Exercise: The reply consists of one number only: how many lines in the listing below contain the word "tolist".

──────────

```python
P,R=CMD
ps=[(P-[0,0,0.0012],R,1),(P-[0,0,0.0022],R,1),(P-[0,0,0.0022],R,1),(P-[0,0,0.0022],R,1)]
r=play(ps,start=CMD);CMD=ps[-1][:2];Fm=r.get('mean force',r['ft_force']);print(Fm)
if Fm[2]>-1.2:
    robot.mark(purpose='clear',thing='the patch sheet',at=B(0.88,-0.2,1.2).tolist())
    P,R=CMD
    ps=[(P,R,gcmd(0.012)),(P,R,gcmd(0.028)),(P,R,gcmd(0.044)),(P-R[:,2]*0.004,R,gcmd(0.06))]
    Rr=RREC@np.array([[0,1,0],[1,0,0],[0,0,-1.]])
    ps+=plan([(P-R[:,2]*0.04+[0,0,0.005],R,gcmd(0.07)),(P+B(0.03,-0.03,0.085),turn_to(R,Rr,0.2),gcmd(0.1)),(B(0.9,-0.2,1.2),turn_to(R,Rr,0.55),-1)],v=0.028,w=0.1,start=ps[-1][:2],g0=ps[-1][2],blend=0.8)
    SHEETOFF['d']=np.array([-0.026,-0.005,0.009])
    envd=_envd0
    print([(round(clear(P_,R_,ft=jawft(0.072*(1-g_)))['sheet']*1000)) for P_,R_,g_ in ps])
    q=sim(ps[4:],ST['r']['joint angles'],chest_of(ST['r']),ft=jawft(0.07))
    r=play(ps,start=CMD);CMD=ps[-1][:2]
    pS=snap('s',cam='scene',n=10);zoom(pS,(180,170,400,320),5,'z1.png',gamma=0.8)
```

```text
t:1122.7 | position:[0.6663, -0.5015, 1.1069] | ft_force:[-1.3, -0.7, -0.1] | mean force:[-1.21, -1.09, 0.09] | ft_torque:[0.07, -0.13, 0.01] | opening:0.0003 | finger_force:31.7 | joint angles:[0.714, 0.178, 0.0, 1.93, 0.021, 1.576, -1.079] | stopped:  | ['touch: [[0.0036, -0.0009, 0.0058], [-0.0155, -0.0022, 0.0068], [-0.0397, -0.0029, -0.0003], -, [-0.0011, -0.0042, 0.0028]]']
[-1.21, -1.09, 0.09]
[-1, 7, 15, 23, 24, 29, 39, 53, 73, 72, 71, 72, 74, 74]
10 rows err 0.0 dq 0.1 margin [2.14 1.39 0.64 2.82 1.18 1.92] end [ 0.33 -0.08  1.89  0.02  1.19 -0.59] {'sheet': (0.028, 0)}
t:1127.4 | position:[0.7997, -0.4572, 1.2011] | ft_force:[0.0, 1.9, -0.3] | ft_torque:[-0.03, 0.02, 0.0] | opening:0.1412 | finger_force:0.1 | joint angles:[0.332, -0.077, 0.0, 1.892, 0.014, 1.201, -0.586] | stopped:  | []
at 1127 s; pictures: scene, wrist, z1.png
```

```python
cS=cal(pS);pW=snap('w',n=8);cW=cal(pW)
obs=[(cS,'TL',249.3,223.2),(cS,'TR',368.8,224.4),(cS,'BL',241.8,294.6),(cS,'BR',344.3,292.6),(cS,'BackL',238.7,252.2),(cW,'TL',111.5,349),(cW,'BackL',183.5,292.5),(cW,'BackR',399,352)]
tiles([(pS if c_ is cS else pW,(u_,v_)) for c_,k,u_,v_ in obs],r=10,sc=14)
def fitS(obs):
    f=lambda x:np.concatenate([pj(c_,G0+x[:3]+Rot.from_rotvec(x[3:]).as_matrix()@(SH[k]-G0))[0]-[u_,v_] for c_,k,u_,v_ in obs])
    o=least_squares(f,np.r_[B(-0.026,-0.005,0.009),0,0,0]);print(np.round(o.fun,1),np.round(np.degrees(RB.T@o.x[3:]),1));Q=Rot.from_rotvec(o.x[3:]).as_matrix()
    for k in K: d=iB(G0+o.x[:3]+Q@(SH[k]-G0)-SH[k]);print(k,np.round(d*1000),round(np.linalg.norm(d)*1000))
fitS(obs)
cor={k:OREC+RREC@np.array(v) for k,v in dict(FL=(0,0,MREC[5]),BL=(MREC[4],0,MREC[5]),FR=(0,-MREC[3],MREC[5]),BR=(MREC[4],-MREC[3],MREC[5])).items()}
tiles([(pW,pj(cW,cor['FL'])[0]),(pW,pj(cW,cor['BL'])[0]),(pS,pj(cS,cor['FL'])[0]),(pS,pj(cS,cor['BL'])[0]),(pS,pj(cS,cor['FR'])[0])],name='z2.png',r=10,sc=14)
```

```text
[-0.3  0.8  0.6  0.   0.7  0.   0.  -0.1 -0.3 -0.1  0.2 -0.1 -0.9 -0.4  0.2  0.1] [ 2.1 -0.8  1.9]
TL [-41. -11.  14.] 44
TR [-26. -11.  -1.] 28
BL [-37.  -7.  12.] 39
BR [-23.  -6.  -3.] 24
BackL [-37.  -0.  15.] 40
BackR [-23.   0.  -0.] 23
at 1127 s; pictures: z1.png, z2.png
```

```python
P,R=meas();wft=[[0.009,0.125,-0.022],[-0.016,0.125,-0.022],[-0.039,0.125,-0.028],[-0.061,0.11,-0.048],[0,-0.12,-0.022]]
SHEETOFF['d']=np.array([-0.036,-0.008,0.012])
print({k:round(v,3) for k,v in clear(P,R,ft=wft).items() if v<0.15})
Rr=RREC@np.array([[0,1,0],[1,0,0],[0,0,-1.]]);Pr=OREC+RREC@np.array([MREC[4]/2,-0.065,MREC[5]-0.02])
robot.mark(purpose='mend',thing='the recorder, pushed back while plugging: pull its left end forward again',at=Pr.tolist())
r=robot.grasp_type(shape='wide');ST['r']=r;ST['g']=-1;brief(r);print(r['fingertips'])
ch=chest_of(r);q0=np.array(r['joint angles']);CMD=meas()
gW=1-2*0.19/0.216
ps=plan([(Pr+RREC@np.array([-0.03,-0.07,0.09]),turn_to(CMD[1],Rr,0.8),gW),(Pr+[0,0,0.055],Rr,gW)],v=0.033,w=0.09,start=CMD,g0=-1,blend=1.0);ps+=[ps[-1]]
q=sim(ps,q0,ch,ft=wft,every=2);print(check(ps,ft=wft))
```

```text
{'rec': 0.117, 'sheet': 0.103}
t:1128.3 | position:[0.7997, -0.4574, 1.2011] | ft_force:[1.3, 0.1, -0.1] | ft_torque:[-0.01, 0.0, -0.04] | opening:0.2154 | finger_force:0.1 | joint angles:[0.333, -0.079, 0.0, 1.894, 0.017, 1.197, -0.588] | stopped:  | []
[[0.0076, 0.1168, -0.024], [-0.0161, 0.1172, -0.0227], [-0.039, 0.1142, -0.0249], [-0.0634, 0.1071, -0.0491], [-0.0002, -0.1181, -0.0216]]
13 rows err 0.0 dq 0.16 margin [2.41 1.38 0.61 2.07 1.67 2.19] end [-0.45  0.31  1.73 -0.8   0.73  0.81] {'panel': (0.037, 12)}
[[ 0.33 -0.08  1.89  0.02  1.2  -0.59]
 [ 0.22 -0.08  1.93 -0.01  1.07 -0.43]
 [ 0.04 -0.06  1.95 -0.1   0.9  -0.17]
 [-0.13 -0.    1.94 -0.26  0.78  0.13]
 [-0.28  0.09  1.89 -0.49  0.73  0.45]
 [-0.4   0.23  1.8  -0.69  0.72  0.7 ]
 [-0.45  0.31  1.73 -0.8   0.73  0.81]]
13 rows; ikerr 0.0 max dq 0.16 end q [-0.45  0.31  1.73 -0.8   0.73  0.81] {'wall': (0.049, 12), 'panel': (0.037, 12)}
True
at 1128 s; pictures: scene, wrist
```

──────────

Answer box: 2